Feds Publish "Things to Do" List

May 27, 2003 (PLANSPONSOR.com) - Plan sponsors looking for signals regarding the direction of upcoming regulatory actions can glean some insight from today's Federal Register.

>According to its    semiannual regulatory agenda , the Labor Department’s Employee Benefits Security Administration (EBSA) is next month considering issuing guidance concerning the notification requirements on continuation of health care coverage under the Employee Retirement Income Security Act (ERISA), as provided under the Consolidated Omnibus Budget Reconciliation Act (COBRA).  

EBSA Agenda

>By year-end EBSA is planning to propose regulations providing safe harbors under which the designation of an institution providing an individual retirement account (IRA) such that it can receive the automatic rollover of funds and the initial investment choice for the rollover funds.   The Economic Growth and Tax Relief Reconciliation Act of 2001 (EGTRRA) requires that, absent an affirmative selection by the participant, certain mandatory distributions from a qualified retirement plan must be directly transferred to an individual retirement plan of a designated trustee or issuer.

>In September, EBSA plans to finalize guidance necessary to implement provisions of the Health Insurance Portability and Accountability Act (HIPAA), intended to improve health care access, portability, and renewability. Next March EBSA says it plans to finalize regulations on the Mental Health Parity Act to conform with the extension of the act’s sunset date under the Mental Health Parity Reauthorization Act (see    EBSA Adjusts Mental Health Parity Act Dates ).

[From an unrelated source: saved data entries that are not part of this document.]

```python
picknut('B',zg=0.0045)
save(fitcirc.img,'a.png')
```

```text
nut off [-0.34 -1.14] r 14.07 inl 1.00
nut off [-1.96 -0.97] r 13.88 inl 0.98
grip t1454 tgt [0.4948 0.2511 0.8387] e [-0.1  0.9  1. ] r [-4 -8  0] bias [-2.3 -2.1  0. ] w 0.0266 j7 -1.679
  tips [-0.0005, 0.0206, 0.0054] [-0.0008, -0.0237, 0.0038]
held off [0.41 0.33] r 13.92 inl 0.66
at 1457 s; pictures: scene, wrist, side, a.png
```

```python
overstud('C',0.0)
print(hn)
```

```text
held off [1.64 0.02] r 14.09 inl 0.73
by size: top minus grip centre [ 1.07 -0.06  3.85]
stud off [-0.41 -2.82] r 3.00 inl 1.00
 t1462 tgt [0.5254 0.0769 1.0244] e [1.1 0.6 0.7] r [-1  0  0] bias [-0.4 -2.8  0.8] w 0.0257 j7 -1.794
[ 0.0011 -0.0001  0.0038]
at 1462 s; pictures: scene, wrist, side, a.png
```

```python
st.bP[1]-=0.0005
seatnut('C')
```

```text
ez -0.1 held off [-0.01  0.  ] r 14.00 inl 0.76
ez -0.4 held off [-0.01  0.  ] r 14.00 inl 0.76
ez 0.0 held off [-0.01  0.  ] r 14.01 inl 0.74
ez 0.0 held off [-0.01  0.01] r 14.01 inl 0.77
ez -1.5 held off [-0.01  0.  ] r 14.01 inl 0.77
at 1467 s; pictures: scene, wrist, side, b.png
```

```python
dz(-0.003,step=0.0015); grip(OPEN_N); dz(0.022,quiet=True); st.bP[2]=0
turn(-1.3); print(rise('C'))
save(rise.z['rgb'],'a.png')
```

>In December, EBSA plans to finalize rules on the prohibition of discrimination against participants and beneficiaries based on health status enacted under HIPAA, which established that group health plans and health insurers cannot establish rules for eligibility based on health status.

PBGC Proposals

>For its part, in October, the Pension Benefit Guaranty Corporation (PBGC) plans to propose rules that will fill in gaps in existing rules on benefit payments and address issues related to the determination of benefit guarantee limits and the time, form, and manner of payment.    The PBGC, which insures the nation's private pension system, also says it is considering amending benefit valuation and asset allocation regulations by adopting more current mortality tables and simplifying valuation assumptions and methods.   According to its  semiannual regulatory agenda , the PBGC says it expects to issue the proposed rulemaking in July.

>By September, the PBGC is planning to finalize rules to clarify and simplify its filing rules and provide greater flexibility in methods of filing.    Last February, the agency proposed rules to remove requirements that would limit electronic filings and electronic issuances to others (see  PBGC Looking for Input on Electronic Communications Proposal ).

Commission Calendar

>As early as next month, the Equal Employment Opportunity Commission (EEOC) says it plans to propose an exemption to the Age Discrimination in Employment Act (ADEA) to allow employers to reduce or end benefits when a retiree becomes eligible for Medicare or state retiree health benefits without potentially violating the law.    The proposed rule was first mentioned in EEOC's regulatory agenda published last December (see  EEOC Does 180 on Retiree Benefits Levels ).  

>The EEOC has previously noted with concern a decline in the number of employers who provide retiree health plans over the past decade.    The proposed regulation will implement an August 2001 policy change, in which the EEOC revoked its previously held position that a reduction or elimination of health care benefits for those who reached Medicare eligibility was illegal under the ADEA (see  EEOC Reviewing Policy on Retiree Health Benefits ).

According to its  agenda , the EEOC also plans to take final action this summer on a proposed rule that would update and clarify the agency's regulations under the ADEA dealing with when complainants can file a private civil action after filing EEOC charges.